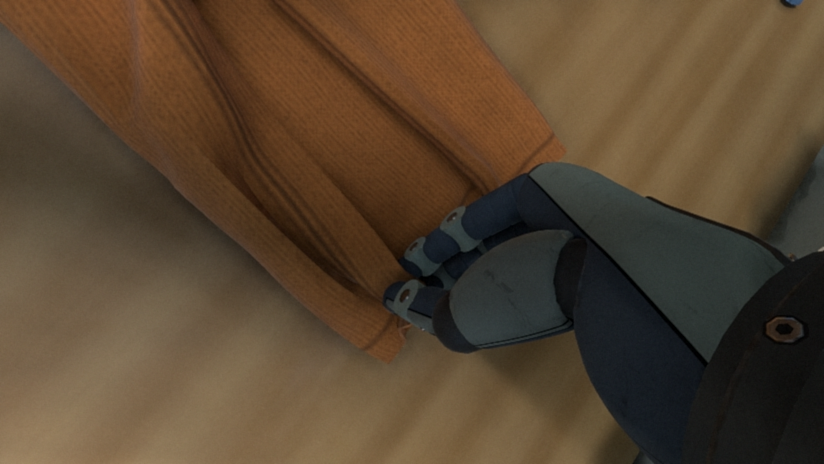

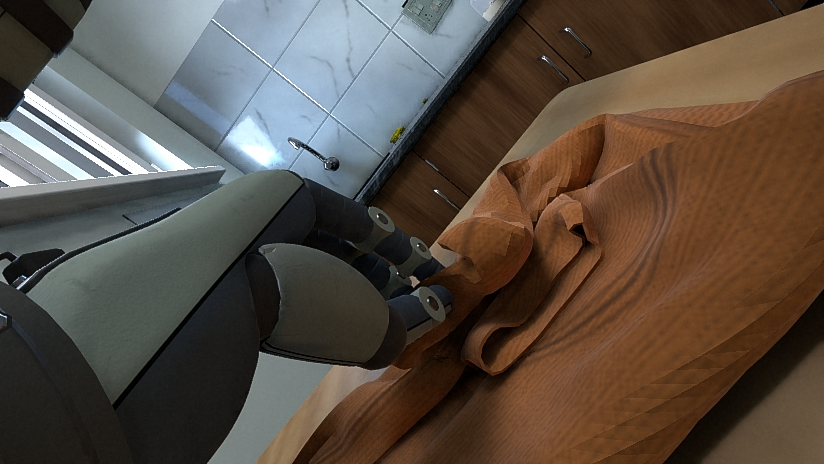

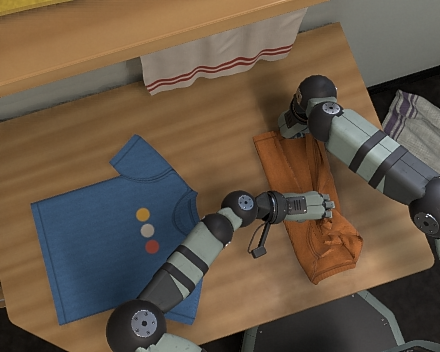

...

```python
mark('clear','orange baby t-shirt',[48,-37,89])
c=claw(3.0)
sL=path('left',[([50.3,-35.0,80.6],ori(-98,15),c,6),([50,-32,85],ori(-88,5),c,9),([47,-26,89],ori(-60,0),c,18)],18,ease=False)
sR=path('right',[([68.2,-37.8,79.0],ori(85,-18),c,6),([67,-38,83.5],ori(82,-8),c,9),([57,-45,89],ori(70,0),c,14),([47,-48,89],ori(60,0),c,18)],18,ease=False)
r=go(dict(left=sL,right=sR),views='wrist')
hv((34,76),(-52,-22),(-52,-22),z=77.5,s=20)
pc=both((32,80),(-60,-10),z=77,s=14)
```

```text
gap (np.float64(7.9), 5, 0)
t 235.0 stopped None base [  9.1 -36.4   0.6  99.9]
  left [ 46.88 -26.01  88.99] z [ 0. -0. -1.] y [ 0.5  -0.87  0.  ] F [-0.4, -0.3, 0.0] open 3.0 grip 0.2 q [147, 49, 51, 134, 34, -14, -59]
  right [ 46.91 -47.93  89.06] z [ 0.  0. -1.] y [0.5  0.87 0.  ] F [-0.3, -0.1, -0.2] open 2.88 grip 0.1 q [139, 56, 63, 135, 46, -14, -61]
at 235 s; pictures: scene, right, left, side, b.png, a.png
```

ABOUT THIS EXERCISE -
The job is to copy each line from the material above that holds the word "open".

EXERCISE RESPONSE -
  left [ 46.88 -26.01  88.99] z [ 0. -0. -1.] y [ 0.5  -0.87  0.  ] F [-0.4, -0.3, 0.0] open 3.0 grip 0.2 q [147, 49, 51, 134, 34, -14, -59]
  right [ 46.91 -47.93  89.06] z [ 0.  0. -1.] y [0.5  0.87 0.  ] F [-0.3, -0.1, -0.2] open 2.88 grip 0.1 q [139, 56, 63, 135, 46, -14, -61]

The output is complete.